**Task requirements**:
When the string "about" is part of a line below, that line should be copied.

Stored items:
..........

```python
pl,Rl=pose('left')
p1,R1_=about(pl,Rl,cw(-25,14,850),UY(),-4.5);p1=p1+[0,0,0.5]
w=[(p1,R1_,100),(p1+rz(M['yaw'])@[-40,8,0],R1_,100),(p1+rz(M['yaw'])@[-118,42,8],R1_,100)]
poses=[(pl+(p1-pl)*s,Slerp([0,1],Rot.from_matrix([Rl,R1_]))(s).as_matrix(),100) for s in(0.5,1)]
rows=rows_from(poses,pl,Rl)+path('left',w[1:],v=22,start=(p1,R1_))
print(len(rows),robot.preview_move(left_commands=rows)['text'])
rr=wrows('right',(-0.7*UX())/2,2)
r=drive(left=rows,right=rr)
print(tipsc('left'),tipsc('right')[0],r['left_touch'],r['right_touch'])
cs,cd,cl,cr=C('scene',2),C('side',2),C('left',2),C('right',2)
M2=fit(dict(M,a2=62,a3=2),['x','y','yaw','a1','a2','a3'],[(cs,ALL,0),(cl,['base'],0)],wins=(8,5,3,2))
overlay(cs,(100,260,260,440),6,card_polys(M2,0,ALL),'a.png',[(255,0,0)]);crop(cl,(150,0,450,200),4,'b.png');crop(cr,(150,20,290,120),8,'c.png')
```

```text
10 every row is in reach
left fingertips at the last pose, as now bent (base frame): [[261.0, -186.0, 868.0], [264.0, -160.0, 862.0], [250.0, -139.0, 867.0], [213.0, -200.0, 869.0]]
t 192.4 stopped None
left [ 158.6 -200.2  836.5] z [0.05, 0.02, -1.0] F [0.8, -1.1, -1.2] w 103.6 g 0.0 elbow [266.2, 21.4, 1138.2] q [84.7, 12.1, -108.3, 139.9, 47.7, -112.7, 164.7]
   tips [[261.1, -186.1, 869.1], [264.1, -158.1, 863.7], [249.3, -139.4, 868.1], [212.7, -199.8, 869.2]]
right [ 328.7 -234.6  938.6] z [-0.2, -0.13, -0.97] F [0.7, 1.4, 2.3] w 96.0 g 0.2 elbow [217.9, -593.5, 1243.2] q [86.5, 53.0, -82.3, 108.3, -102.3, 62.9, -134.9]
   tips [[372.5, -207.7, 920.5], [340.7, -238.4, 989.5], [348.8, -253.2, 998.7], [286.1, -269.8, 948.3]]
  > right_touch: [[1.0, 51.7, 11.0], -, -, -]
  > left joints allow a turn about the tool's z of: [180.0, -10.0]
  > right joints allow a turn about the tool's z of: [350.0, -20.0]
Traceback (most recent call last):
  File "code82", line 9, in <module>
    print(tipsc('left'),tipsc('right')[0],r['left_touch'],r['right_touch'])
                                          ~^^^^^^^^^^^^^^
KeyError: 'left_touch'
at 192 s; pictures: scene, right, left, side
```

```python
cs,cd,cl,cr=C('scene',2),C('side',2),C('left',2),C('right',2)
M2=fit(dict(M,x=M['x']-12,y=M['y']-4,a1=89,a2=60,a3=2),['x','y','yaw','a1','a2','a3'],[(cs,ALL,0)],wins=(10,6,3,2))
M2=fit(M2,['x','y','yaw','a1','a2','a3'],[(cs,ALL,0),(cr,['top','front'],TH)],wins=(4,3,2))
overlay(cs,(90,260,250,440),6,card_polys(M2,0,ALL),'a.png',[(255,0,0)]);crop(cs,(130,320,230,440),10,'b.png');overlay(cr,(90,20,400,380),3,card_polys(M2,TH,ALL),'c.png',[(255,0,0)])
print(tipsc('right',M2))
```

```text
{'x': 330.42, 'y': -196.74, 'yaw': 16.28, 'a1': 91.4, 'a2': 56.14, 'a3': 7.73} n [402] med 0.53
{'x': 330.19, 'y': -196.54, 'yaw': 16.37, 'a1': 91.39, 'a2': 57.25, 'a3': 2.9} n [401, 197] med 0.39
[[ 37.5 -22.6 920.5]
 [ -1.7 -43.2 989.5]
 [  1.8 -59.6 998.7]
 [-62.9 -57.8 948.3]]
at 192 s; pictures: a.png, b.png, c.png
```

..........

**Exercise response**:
p1,R1_=about(pl,Rl,cw(-25,14,850),UY(),-4.5);p1=p1+[0,0,0.5]
  > left joints allow a turn about the tool's z of: [180.0, -10.0]
  > right joints allow a turn about the tool's z of: [350.0, -20.0]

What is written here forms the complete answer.